Abstract

We report the measurement of x(B) scaling in (e, e'p) cross-section ratios off nuclei relative to deuterium at large missing momentum of 350 <= p(miss) <= 600 MeV/c. The observed scaling extends over a kinematic range of 0.7 <= x(B) <= 1.8, which is significantly wider than 1.4 <= x(B) <= 1.8 previously observed for inclusive (e, e') cross-section ratios. The x(B)-integrated cross-section ratios become constant (i.e., scale) beginning at p(miss) approximate to k(F), the nuclear Fermi momentum. Comparing with theoretical calculations we find good agreement with generalized contact formalism calculations for high missing momentum (>375 MeV/c), suggesting the observed scaling results from interacting with nucleons in short-range correlated (SRC) pairs.
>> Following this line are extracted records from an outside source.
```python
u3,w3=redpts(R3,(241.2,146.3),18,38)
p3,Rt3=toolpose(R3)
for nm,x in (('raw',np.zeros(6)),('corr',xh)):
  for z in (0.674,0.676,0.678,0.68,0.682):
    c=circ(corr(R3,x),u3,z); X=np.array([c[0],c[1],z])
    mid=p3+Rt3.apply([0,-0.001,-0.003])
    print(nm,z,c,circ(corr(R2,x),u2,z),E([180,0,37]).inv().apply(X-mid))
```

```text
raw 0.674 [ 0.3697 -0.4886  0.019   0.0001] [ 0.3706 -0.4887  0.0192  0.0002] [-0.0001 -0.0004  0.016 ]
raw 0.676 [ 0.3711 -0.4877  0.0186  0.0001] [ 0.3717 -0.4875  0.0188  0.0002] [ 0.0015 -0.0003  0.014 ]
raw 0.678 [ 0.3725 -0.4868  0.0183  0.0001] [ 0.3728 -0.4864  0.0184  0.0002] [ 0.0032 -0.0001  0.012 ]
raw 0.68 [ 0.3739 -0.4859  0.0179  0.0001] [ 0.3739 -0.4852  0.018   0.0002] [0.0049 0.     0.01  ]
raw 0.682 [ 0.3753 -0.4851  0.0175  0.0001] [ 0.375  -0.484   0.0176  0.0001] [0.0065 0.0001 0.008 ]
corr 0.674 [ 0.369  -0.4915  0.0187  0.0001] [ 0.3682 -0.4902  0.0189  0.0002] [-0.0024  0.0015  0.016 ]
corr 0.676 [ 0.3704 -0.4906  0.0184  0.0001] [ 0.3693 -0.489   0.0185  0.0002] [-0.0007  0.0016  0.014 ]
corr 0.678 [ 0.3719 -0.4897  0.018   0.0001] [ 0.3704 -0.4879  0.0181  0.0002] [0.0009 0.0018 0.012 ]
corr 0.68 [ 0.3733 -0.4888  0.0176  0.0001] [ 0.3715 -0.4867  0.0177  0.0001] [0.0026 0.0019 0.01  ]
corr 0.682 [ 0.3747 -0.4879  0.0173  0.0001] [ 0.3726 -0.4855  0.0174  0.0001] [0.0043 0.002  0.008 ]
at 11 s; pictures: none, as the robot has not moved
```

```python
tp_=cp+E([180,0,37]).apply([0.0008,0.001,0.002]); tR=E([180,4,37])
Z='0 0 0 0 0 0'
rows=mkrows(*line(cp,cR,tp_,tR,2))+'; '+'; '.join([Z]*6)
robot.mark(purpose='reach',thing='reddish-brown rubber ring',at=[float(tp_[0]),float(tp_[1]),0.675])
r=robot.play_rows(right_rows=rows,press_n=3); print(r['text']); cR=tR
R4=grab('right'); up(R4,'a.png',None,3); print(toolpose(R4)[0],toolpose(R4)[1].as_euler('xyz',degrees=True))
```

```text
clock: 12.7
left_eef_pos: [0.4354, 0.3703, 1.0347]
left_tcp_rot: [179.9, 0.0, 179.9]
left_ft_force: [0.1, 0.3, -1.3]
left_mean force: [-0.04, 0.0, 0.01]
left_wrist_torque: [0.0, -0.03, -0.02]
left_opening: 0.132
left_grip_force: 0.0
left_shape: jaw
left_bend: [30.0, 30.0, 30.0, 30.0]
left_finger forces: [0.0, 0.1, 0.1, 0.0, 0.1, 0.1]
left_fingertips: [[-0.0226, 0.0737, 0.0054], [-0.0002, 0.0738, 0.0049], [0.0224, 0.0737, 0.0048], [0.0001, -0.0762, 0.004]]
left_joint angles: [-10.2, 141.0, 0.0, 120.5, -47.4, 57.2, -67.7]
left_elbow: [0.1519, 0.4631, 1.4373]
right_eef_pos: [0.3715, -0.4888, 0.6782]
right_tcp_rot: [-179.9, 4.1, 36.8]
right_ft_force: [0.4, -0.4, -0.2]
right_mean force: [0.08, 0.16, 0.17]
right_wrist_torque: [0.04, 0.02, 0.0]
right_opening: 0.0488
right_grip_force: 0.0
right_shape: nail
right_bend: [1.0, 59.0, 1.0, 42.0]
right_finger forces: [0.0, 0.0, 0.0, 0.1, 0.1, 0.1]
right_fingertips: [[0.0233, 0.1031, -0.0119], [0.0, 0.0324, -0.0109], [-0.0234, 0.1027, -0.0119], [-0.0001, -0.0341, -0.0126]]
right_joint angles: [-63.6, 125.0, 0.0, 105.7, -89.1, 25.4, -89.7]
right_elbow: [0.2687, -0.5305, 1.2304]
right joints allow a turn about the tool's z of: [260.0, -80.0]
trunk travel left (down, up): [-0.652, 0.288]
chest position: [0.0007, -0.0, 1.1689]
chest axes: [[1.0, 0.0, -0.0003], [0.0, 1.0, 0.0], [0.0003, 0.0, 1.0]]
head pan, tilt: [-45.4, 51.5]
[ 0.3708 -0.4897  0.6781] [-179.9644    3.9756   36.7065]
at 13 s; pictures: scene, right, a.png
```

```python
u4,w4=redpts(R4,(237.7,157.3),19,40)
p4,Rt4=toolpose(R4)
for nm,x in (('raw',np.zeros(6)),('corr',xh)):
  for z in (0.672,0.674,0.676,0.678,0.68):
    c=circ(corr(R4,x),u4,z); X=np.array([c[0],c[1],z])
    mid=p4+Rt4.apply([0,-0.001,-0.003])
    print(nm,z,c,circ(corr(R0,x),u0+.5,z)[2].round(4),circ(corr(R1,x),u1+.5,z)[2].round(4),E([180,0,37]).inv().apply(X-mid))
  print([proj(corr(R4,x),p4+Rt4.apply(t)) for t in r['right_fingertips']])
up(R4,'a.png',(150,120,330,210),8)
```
For low missing momenta, mean-field calculations show good agreement with the data for p(miss) < k(F), and suggest a potential non-negligible contribution to the measured cross-section ratios from scattering off single, uncorrelated, nucleons up to p(miss) approximate to 350 MeV/c. Therefore, SRCs become dominant in nuclei at p(miss) approximate to 350 MeV/c, well above the nuclear Fermi Surface of k(F) approximate to 250 MeV/c.